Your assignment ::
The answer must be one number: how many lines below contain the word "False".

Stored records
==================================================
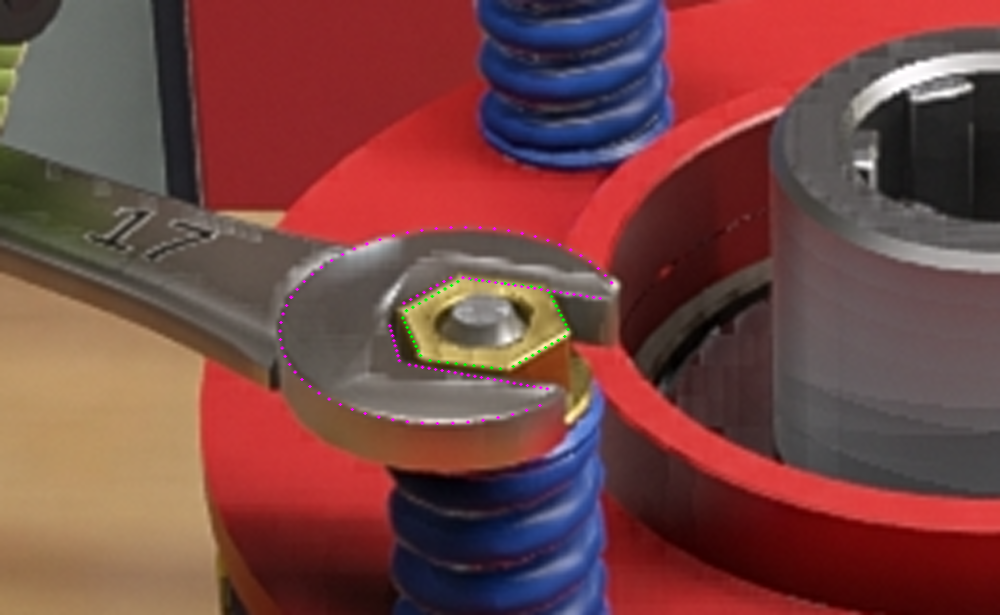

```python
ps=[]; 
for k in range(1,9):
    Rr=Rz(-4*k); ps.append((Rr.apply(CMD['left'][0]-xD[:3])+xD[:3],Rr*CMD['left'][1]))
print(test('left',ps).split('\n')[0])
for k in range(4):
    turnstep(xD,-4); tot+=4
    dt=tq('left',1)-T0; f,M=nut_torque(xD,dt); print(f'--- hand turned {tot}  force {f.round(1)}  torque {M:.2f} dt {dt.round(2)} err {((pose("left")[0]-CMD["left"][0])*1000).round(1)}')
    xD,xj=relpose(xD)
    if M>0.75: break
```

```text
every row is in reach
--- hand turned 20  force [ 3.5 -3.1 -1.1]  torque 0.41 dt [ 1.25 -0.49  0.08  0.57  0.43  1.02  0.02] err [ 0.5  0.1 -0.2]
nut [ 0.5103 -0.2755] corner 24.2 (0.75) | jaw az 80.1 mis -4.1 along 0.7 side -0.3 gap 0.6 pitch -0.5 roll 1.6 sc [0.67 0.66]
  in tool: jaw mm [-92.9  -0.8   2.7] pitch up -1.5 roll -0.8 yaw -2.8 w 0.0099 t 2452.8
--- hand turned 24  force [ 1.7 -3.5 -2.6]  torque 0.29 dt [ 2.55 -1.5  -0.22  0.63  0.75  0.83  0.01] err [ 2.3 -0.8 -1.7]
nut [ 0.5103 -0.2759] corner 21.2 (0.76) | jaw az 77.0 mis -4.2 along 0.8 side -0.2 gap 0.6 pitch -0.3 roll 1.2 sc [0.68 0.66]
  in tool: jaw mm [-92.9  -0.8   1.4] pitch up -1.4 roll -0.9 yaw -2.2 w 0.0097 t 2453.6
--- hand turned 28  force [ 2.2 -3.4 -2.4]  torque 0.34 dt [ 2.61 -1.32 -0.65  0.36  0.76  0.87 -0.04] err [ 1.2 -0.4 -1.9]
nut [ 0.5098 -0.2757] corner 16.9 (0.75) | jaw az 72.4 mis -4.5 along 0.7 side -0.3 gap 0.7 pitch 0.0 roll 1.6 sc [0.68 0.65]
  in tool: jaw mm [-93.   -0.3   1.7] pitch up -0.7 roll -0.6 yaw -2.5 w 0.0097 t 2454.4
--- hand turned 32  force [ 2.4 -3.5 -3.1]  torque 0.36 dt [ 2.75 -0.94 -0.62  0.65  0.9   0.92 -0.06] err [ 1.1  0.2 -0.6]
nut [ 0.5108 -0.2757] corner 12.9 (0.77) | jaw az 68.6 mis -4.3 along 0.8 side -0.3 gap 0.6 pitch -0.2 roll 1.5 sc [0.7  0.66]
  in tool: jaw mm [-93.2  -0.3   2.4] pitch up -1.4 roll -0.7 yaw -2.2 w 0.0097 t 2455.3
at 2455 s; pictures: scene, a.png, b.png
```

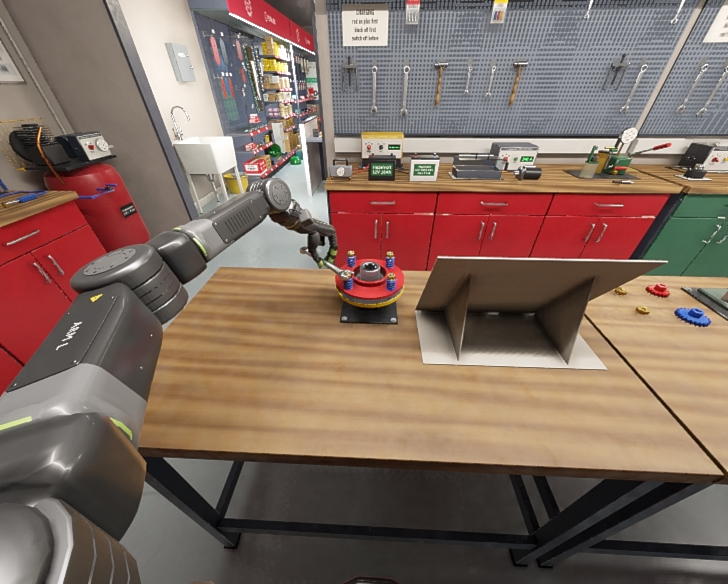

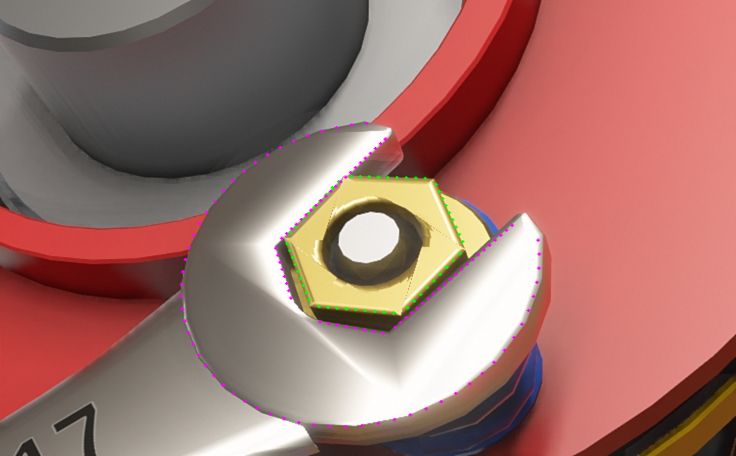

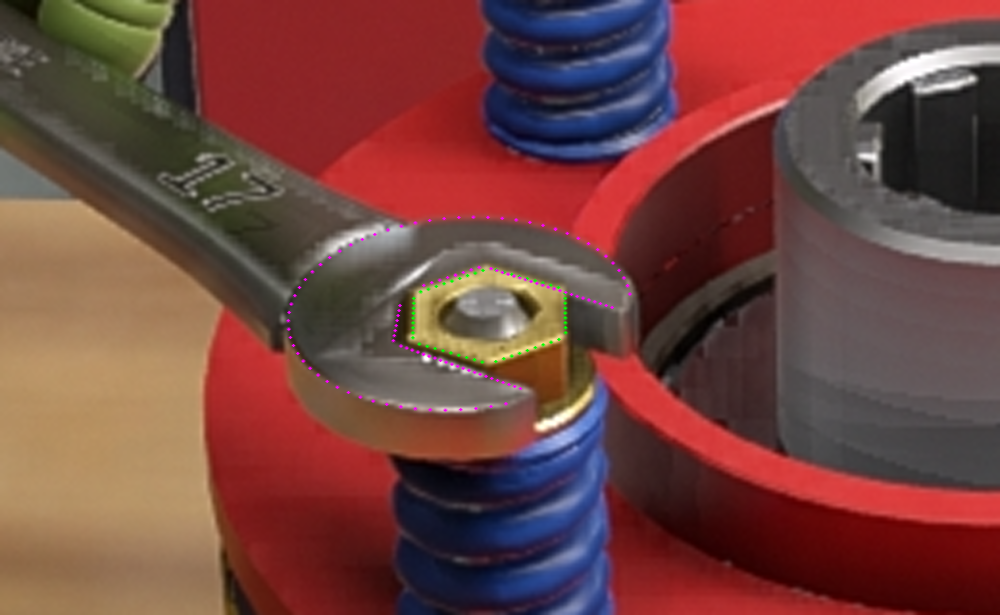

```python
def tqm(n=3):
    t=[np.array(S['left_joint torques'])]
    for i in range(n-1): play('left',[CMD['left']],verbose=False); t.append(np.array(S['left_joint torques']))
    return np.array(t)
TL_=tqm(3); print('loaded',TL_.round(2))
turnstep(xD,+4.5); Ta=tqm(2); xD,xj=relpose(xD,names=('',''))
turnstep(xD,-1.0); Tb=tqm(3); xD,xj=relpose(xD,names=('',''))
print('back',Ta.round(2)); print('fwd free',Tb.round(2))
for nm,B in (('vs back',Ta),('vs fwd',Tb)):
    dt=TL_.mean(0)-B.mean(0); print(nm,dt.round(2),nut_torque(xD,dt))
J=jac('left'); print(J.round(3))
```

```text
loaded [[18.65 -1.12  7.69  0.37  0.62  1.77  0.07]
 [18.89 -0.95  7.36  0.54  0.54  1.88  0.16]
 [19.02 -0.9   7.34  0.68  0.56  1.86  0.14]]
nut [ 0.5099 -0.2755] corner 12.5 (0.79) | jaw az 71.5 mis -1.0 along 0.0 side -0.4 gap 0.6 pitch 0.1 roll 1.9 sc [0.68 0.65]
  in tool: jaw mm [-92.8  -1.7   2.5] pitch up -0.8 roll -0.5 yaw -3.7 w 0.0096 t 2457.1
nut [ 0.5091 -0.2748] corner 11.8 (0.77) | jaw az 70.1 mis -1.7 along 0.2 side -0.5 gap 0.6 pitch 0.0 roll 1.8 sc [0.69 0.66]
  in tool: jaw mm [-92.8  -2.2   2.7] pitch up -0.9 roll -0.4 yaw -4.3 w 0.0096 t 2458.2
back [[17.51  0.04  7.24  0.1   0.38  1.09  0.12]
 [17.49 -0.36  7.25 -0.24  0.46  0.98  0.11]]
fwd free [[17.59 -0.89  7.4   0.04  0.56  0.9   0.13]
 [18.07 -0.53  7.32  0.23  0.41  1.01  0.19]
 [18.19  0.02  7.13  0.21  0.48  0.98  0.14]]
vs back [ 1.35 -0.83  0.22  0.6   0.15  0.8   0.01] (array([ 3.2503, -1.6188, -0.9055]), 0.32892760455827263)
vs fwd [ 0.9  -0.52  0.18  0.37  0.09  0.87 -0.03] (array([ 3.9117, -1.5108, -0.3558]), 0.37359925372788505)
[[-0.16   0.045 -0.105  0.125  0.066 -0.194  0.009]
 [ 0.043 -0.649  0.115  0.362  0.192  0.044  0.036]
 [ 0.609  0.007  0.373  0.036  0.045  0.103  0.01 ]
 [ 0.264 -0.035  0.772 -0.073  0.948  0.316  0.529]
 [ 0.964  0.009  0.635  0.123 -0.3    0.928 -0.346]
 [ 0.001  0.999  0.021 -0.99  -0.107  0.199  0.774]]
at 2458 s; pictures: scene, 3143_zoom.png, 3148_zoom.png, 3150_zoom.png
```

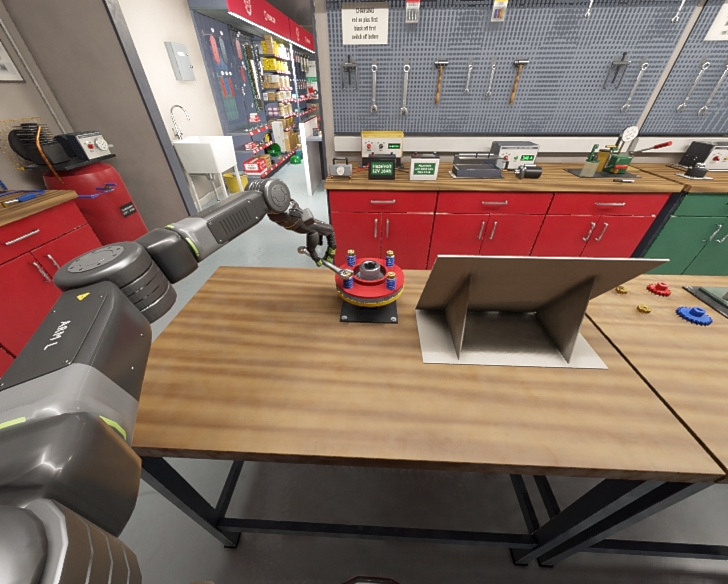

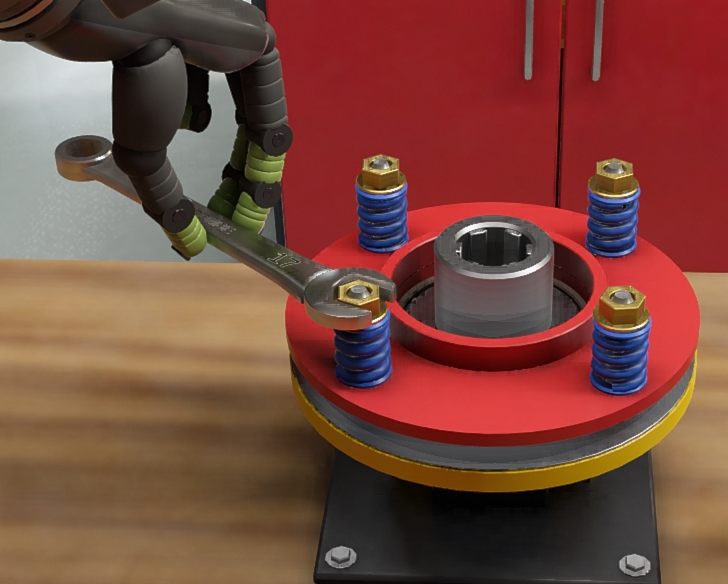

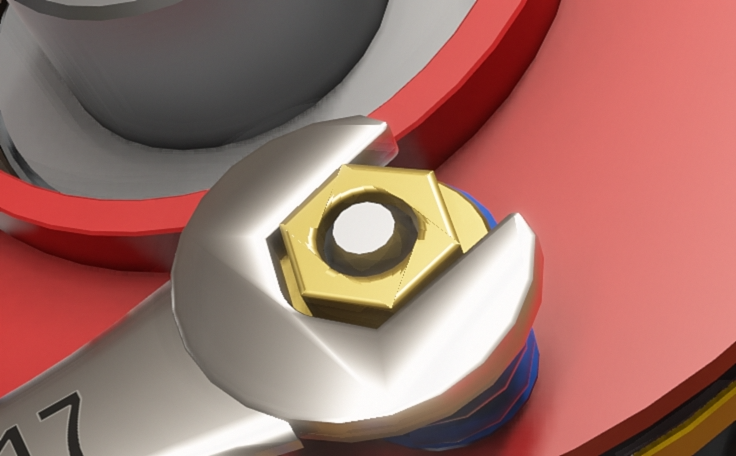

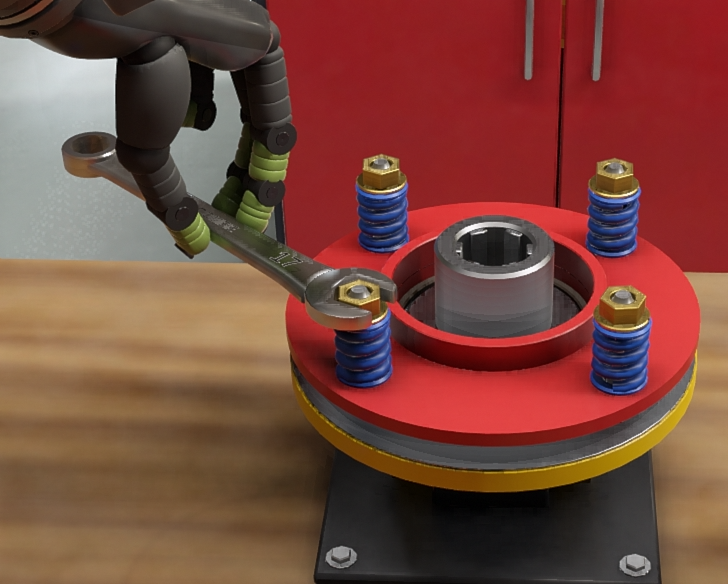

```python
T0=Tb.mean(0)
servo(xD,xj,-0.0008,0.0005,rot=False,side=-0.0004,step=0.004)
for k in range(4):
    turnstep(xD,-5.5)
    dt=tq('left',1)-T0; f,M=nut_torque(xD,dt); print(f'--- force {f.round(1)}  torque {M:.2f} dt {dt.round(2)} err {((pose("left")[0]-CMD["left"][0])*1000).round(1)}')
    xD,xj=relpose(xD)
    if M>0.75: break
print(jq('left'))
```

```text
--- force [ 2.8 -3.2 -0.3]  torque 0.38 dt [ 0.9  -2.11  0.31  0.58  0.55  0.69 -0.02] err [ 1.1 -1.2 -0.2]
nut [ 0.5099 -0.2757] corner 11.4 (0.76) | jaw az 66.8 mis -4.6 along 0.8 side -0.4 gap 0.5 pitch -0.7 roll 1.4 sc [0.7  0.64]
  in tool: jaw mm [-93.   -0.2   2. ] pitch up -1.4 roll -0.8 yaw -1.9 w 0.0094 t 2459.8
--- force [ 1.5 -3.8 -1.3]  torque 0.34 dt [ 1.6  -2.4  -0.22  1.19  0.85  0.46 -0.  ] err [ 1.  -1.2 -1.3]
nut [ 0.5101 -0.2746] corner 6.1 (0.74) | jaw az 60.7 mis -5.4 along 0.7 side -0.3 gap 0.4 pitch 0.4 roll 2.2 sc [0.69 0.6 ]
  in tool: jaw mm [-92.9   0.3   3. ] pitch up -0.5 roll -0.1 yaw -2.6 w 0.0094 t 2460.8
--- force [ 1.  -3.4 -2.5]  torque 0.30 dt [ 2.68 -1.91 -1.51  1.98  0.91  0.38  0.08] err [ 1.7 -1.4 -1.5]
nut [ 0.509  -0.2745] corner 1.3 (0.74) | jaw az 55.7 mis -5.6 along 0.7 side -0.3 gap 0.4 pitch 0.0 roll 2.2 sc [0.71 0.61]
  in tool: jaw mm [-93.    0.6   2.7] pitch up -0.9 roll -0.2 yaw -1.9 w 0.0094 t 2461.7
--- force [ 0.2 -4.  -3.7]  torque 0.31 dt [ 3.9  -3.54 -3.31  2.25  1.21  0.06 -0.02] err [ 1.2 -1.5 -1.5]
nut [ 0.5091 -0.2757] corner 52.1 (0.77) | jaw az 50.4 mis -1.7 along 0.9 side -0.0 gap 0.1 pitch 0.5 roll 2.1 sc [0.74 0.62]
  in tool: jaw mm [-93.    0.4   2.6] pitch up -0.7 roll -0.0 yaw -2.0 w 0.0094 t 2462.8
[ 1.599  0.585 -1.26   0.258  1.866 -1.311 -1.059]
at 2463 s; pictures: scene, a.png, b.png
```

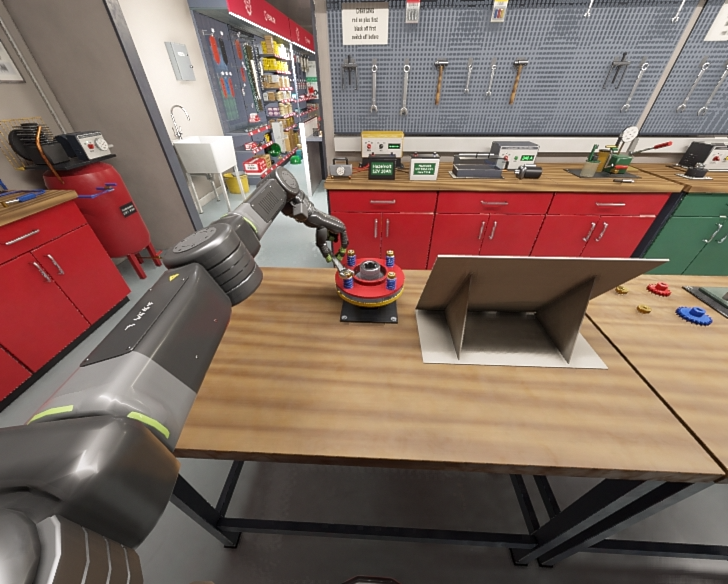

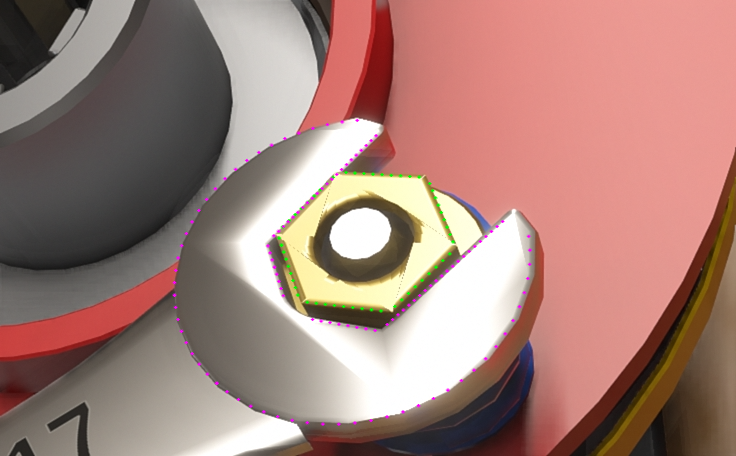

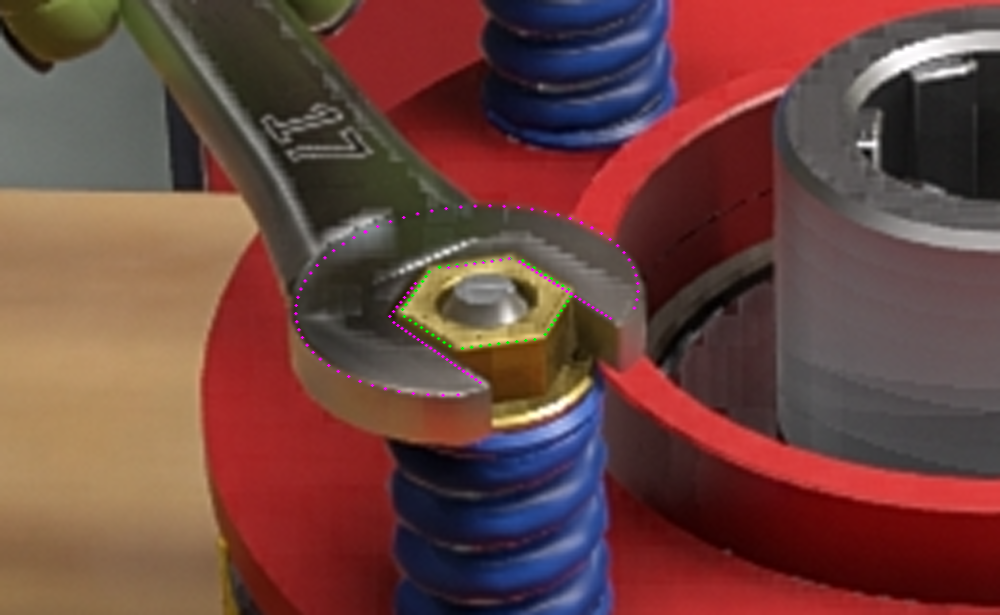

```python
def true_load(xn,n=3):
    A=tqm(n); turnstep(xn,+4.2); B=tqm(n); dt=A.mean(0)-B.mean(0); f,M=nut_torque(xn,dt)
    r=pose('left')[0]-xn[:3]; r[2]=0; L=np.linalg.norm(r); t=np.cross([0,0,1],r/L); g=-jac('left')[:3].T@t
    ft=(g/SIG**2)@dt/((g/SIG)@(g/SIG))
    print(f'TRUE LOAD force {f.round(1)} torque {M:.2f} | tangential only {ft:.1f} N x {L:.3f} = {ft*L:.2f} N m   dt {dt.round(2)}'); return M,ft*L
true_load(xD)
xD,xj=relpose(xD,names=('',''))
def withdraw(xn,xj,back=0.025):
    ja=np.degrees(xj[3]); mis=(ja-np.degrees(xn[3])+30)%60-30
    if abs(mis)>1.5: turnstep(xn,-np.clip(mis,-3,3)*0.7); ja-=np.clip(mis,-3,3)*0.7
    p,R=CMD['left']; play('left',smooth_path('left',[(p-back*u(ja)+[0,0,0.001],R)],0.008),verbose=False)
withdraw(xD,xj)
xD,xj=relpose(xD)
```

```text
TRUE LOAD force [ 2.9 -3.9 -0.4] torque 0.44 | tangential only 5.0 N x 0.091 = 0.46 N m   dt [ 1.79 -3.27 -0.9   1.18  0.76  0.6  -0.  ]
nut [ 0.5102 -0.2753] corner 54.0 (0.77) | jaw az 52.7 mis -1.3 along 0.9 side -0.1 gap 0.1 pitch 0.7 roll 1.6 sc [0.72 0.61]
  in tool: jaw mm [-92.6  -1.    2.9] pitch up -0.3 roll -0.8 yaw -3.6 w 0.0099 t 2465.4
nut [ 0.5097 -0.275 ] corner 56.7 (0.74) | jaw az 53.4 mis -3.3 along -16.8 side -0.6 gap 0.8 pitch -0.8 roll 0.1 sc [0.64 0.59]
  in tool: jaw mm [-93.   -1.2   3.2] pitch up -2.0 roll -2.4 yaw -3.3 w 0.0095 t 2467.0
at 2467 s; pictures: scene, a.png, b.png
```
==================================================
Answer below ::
3